IgG1 mabの凝集と立体構造に対するpHと光の効果

精製プロセス中、モノクローナル抗体は、さまざまなバッファーおよびpH条件下で、UV-C（200〜290 nm）、UV-B（290〜320 nm）、および可視光（400〜760 nm）にさらされる可能性があります。一緒に、これらの条件は、構造の変化をもたらす可能性のある化学的および物理的な劣化の両方を促進できます。この可能性を調べるために、pH 3.5、5、および8のIgG1 mAbが複数のタンパク質濃度で紫外線にさらされました。302 nm光への曝露は、高分子量種のpH依存性形成をもたらし、pHの増加とともにオリゴマー化の程度が増加しました。還元条件と非還元条件およびサイズの排除マルの下でのSDS-PAGEによる特性評価により、主要な種は、分子間ジスルフィド結合形成以外のプロセスを通じて発生した還元不可能な二量体、三量体、高次のオリゴマー種であることが明らかになりました。微分走査熱量測定による生物物理性化により、熱容量の全体的な喪失が示され、光暴露による立体配座の完全性の喪失が示唆されました。トリプトファン蛍光の減少は、光曝露後の熱誘起展開中に測定された遷移温度の有意な低下と並行して、立体構造の完全性の有意な変化を示唆しています。蛍光分光法による観察は、フーリエ変換赤外線分光法と遠方UVの循環二色性を特徴とする二次構造の変化のpH依存性の変化と一致し、最も酸性のpHがβシート構造の最大の変化を示しました。UV光への曝露は、8.0> 5.0> 3.5のオーダーでpH依存性の収率が減少する凝集をもたらしましたが、コンフォメーションの変化については反対の傾向が観察され、pH依存性の伸長は次の順序で3.5> 5.0> 8.0で減少しました。これらのpH依存トレンドは、処理中のこれらの修飾に対してタンパク質を安定させるために、さまざまな戦略が必要であることを示唆しています。

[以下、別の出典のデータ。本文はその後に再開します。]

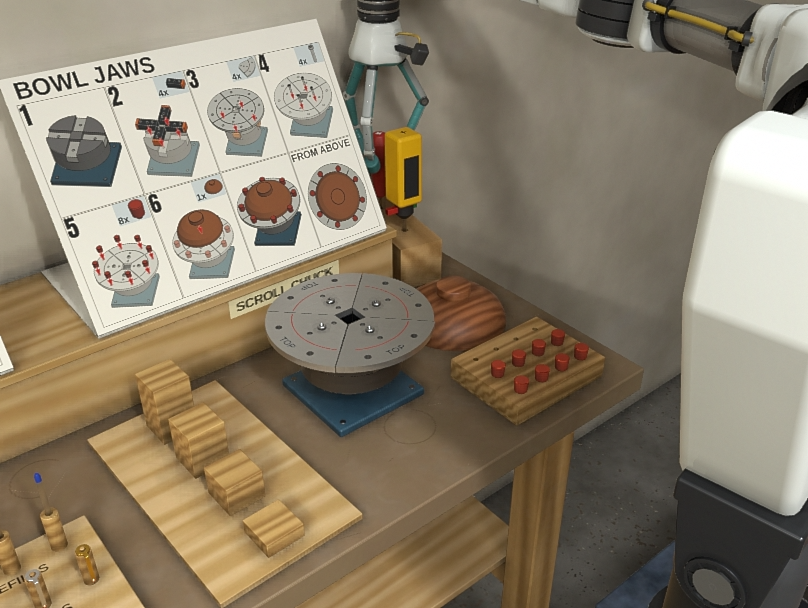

During the purification process, monoclonal antibodies may be exposed to parts of UV-C (200 to 290 nm), UV-B (290 to 320 nm) and visible light (400 to 760 nm) under a variety of buffer and pH conditions. Together, these conditions can promote both chemical and physical degradation which may result in conformational changes. To examine this possibility, an IgG1 mAb at pH 3.5, 5, and 8 was exposed to UV light at multiple protein concentrations. Exposure to 302 nm light resulted in a pH-dependent formation of high molecular weight species where the degree of oligomerization increased with increasing pH. Characterization by SDS-PAGE under reducing and nonreducing conditions and size exclusion MALS revealed that the predominant species were nonreducible dimeric, trimeric and higher order oligomeric species which occurred through processes other than intermolecular disulfide bond formation. Biophysical characterization by differential scanning calorimetry demonstrated an overall loss of heat capacity suggesting a loss of conformational integrity with light exposure. A decrease in tryptophan fluorescence was paralleled by a significant decrease in the transition temperature measured during heat-induced unfolding following light exposure, also suggesting a significant change in conformational integrity. The observations by fluorescence spectroscopy coincided with pH-dependent changes in the alterations of secondary structure characterized by Fourier transform infrared spectroscopy and far-UV circular dichroism with the most acidic pH showing the greatest degree of change in the β-sheet structure. Exposure to UV light resulted in aggregation with pH-dependent yields decreasing in the order 8.0 > 5.0 > 3.5, while the opposite trend was observed for conformational changes, with pH-dependent extents decreasing in the following order 3.5 > 5.0 > 8.0. These pH-dependent trends suggest that different strategies will be required to stabilize the protein against these modifications during processing.